Para aqueles que nasceram depois de 1988, talvez possa soar estranho o processo de reaproximação dos militares do jogo político. De fato, desde a redemocratização se vive o maior período de conformação das Forças Armadas aos quartéis. Basta, no entanto, debruçar sobre a nossa história para atestar que o período vigente era antes exceção do que regra. Assim, faz-se necessária uma breve retomada da relação estreita entre militares e República no Brasil.

Enganam-se os que associam o início do protagonismo dos militares na vida política brasileira ao Império. Figuras como o Duque de Caxias (1803-1880) e o general Manuel Luís Osório (1808-1879), malgrado a participação na política imperial, eram representantes dos dois principais partidos oitocentistas – Conservador e Liberal, respectivamente – e tinham suas atuações políticas circunscritas às disputas partidárias, ou seja, não atuavam como representantes dos interesses da corporação militar. Seria, inclusive, uma singularidade do Império em meio às repúblicas que o circundavam: nestas, os militares foram atores centrais desde o período das independências, contrastando com o perfil dos construtores do Estado brasileiro, em geral composto por bacharéis em direito formados em Coimbra e, após 1830, saídos também das faculdades de direito de São Paulo e de Olinda.

A situação começou a se modificar nos anos finais do Império, sobretudo no ambiente da Escola Militar da Praia Vermelha, na qual as ideias abolicionistas e republicanas ganhavam força. Pela primeira vez, tem-se a elaboração de projetos para o país tecidos no interior dos quartéis. Porém, desde os primórdios havia certa distinção entre os ideais defendidos, deixando às claras que nem mesmo as instituições militares – baseadas na hierarquia e na disciplina – têm uma visão de mundo coesa.
Enquanto generais como Deodoro da Fonseca defendiam melhorias na carreira em busca de uma imagem melhor perante a sociedade civil, sem apostar, todavia, no fim da monarquia, existiam também aqueles que, mesmo minoritários, advogavam que a substituição da monarquia pela república tinha que estar na ordem do dia. Foram estes que, dias antes do golpe que decretaria o fim de 67 anos da monarquia brasileira, tramavam uma conspiração. Selecionaram como líder Benjamin Constant, professor de matemática da Escola da Praia Vermelha, que, ainda que carregasse a patente de tenente-coronel, sempre se viu menos como militar do que como professor.

VISÃO SIMPLISTA
A fraca convicção militar do professor combinava bem com a pouca estima de Deodoro à causa republicana. Como lembra o antropólogo Celso Castro em carta ao seu sobrinho, aluno da Praia Vermelha nos idos de 1888, o general aconselhava-o a se afastar dos burburinhos republicanos, tendo em vista que “República no Brasil e desgraça completa é a mesma coisa”. Sua visão não parece ter mudado no calor dos acontecimentos em 15 de novembro de 1889, quando sugeriu que se buscasse um acordo com dom Pedro II para formação de um novo gabinete – prática enraizada na política do Segundo Reinado –, deixando transparecer que a própria trama republicana não estava bem tecida momentos antes do golpe. Da parte dos jovens oficiais, por sua vez, a convicção republicana não se pautava em um projeto para o país em sua nova fase. Imersos em uma leitura simplista da realidade, supunham que a mera substituição do regime bastaria para estabelecer uma sociedade que deixaria para trás as marcas tradicionalistas em direção a uma sociedade meritocrática.
Sem dúvidas, esse tipo de raciocínio contribuiu para que o protagonismo assumido com o golpe tivesse vida curta.

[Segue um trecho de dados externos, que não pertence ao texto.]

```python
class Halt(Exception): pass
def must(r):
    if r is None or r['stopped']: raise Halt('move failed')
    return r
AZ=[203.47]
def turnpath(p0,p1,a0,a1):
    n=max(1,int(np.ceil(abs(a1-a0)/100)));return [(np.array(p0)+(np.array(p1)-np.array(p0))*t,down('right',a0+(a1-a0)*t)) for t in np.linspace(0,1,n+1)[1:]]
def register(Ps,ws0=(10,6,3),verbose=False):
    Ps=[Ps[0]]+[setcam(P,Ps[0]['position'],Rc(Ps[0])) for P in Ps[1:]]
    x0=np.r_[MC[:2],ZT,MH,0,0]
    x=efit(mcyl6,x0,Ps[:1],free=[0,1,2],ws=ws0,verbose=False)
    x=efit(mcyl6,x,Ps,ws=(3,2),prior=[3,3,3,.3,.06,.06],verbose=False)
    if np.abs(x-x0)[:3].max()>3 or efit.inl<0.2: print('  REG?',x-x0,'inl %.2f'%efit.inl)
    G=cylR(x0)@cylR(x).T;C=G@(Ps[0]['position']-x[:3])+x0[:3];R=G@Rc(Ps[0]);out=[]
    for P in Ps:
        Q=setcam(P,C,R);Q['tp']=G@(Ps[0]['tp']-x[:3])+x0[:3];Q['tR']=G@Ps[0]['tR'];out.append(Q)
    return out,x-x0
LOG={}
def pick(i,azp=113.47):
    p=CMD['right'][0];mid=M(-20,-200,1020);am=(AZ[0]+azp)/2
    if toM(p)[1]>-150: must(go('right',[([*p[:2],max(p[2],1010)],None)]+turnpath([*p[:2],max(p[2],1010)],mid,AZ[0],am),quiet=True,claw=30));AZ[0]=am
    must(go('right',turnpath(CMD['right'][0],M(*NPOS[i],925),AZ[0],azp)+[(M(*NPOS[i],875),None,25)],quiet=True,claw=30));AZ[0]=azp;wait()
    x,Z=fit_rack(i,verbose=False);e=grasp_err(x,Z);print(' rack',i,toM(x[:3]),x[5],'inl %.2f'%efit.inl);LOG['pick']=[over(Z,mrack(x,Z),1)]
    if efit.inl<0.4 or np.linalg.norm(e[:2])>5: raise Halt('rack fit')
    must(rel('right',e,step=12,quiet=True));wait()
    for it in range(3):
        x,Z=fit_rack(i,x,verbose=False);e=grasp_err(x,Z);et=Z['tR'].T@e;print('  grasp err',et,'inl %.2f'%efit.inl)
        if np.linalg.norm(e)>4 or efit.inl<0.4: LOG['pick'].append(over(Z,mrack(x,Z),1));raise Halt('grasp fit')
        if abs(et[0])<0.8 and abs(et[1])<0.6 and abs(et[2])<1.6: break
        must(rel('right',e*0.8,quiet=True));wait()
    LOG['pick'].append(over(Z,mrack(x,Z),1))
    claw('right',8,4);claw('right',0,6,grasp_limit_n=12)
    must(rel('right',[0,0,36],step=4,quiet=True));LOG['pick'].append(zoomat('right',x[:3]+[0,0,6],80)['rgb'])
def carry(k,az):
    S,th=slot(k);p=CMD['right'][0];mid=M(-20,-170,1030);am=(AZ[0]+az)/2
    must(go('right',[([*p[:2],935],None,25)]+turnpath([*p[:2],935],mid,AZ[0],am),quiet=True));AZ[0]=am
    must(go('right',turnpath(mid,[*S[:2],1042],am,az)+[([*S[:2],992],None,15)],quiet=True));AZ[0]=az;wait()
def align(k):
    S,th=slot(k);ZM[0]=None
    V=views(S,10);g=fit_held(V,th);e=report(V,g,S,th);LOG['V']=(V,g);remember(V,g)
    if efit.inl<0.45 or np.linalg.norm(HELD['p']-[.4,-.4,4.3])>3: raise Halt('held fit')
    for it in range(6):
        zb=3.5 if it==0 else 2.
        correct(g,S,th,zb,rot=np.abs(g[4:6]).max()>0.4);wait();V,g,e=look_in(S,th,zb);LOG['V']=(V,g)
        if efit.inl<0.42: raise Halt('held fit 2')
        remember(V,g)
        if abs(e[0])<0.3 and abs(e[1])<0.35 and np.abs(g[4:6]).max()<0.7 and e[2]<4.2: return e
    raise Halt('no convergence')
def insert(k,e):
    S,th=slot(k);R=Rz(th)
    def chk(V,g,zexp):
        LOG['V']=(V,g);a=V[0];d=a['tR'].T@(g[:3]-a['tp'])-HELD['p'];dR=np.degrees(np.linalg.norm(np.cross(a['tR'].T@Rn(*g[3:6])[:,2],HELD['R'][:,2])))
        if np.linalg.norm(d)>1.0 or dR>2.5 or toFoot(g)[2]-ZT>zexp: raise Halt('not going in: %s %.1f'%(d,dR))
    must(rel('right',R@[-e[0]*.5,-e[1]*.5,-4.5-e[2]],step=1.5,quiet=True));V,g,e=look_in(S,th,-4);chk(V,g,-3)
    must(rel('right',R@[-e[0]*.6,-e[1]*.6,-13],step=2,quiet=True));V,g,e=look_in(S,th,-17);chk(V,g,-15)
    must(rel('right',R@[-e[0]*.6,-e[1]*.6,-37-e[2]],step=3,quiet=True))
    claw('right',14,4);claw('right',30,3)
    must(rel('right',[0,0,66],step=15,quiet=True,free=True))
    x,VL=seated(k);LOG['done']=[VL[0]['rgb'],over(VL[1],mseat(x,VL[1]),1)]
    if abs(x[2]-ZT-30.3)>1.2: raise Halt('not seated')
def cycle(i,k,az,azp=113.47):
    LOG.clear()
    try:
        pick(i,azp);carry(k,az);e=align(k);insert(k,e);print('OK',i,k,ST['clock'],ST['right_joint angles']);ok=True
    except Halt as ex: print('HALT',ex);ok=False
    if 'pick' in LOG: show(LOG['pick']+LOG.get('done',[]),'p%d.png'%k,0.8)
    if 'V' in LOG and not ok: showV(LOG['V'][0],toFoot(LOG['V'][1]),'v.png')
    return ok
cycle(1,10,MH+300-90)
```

Como é sabido, depois do governo do marechal Floriano Peixoto (1839-1895), tomariam a cena política as oligarquias estaduais – liderada por São Paulo, embalada pelo boom cafeeiro. Porém, a Primeira República ainda conviveria com agitações nos quartéis, não restritas ao Exército. Duas revoltas pipocaram na Marinha: a de 1893-94 e a Revolta da Chibata (1910). Ao serem contornadas, elas serviram para relegar a instituição a um papel coadjuvante em relação ao Exército. Nos anos de 1920, jovens oficiais do Exército surgiram como outro ator importante de oposição da república oligárquica nos movimentos conhecidos como “tenentismos”, iniciados justamente no ano do centenário da independência.

O TENENTISMO
Mas seria a década seguinte o grande palco das turbulências no Exército. Como ressaltou José Murilo de Carvalho, entre 1930 e 1934, contaram-se 51 incidentes de sublevação envolvendo militares de todos os escalões, com muitos expurgos e aumento significativo no número de ações na Justiça Militar. Somavam-se aos tenentes elementos subalternos: soldados, cabos e sargentos que viam na experiência da revolta militar vitoriosa em Cuba – liderada pelo sargento Fulgêncio Batista – um pilar importante para a pressão por melhores condições de carreira e para reformas na própria sociedade. E a participação desses extratos militares teria vida longa, sendo elemento-chave nos capítulos que antecederam o golpe de 1964.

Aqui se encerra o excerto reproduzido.